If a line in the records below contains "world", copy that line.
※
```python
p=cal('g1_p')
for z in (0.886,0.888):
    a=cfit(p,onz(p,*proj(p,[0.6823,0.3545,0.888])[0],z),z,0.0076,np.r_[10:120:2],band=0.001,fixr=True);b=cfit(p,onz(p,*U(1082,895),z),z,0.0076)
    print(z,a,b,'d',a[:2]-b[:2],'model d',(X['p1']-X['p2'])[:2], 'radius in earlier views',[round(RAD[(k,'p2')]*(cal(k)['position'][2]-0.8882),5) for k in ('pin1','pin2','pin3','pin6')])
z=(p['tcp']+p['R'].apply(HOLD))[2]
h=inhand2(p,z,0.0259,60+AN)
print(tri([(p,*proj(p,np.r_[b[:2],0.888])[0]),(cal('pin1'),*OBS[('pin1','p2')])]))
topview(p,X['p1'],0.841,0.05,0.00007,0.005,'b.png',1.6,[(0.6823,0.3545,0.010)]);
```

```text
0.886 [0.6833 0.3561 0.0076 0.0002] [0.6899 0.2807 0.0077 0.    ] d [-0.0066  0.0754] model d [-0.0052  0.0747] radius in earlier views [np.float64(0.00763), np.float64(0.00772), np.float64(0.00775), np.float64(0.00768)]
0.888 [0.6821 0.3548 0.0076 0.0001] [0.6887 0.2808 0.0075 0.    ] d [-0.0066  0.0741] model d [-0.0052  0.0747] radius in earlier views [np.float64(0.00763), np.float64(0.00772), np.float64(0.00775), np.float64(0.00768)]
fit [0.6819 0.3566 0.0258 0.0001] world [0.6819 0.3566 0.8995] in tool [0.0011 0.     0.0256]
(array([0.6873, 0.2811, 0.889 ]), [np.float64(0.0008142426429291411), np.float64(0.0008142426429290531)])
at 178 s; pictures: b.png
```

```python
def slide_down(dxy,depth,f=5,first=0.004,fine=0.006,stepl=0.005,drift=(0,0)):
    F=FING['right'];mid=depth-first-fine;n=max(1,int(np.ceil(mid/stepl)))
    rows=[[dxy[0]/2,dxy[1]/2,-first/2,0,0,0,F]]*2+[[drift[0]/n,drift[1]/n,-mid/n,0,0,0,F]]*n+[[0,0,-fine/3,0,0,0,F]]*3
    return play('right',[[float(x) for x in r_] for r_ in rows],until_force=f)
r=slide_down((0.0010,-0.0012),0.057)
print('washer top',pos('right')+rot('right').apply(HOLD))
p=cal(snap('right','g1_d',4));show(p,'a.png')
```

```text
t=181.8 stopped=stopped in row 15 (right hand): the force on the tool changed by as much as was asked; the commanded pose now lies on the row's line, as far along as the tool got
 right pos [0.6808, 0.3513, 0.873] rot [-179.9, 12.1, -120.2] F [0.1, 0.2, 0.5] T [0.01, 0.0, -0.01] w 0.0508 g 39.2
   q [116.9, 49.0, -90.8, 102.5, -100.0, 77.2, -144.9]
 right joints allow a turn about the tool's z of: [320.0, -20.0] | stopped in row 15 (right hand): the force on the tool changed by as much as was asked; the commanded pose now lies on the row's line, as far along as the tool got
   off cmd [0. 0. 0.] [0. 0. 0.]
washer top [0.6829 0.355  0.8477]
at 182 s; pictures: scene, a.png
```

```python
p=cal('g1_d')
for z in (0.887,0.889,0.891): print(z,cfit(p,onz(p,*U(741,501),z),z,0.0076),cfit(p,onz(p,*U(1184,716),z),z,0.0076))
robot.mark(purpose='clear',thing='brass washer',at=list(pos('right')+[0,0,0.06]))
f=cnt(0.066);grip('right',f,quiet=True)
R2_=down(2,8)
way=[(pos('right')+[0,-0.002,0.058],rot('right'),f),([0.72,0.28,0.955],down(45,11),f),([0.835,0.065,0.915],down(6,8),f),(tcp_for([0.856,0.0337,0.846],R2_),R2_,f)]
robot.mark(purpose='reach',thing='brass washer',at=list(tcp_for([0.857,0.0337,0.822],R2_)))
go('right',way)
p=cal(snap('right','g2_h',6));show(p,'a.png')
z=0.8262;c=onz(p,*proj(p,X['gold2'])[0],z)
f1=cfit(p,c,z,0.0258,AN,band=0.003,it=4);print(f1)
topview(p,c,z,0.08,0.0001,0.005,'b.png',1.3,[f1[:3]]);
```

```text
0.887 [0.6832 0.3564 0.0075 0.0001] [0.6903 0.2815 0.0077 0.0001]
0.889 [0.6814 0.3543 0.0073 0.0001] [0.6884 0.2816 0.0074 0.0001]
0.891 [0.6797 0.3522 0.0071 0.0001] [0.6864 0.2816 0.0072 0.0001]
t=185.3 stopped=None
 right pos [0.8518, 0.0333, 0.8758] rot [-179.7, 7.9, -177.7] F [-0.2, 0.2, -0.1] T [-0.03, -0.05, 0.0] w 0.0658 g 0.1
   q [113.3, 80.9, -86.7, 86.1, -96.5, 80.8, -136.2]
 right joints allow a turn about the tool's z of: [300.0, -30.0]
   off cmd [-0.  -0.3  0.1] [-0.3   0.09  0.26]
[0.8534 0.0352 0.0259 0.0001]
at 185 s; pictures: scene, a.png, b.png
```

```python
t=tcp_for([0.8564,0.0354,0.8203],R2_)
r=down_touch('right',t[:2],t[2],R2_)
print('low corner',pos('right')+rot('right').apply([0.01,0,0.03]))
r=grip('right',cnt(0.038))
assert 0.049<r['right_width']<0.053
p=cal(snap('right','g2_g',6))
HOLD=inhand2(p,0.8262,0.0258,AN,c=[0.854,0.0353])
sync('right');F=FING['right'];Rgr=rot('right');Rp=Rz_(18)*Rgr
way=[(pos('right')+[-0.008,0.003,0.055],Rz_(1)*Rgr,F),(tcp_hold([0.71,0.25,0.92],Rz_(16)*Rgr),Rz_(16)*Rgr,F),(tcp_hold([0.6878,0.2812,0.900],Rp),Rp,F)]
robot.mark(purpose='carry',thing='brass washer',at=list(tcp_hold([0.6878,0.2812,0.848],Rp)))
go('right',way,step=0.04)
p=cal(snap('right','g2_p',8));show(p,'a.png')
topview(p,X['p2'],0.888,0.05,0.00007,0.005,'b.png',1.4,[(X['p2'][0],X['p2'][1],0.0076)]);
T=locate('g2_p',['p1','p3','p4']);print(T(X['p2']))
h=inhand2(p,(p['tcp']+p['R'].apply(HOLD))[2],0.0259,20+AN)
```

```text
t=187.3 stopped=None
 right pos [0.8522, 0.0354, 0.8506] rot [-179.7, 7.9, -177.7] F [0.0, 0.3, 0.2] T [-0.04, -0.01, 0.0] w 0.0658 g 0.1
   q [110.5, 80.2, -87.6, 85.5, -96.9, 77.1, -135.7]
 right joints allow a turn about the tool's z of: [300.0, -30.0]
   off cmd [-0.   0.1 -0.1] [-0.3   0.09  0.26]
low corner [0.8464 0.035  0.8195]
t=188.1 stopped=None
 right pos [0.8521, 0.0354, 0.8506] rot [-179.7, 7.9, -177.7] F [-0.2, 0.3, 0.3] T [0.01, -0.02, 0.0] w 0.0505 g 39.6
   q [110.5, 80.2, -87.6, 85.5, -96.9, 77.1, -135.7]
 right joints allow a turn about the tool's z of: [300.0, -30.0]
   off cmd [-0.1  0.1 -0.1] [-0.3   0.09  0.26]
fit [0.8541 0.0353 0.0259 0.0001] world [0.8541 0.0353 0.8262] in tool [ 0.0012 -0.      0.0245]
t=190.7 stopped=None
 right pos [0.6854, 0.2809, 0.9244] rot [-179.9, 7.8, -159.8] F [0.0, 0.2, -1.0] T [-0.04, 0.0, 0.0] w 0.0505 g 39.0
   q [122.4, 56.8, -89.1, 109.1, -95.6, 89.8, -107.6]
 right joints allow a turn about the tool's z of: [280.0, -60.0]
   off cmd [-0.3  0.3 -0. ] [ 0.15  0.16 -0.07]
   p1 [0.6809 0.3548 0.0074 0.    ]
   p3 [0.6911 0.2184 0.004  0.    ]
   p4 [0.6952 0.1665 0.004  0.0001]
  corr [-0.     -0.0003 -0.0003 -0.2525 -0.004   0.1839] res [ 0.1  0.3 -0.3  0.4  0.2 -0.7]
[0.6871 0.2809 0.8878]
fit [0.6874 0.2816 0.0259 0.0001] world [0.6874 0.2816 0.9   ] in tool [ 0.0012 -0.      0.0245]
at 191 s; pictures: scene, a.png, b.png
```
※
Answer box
fit [0.6819 0.3566 0.0258 0.0001] world [0.6819 0.3566 0.8995] in tool [0.0011 0.     0.0256]
fit [0.8541 0.0353 0.0259 0.0001] world [0.8541 0.0353 0.8262] in tool [ 0.0012 -0.      0.0245]
fit [0.6874 0.2816 0.0259 0.0001] world [0.6874 0.2816 0.9   ] in tool [ 0.0012 -0.      0.0245]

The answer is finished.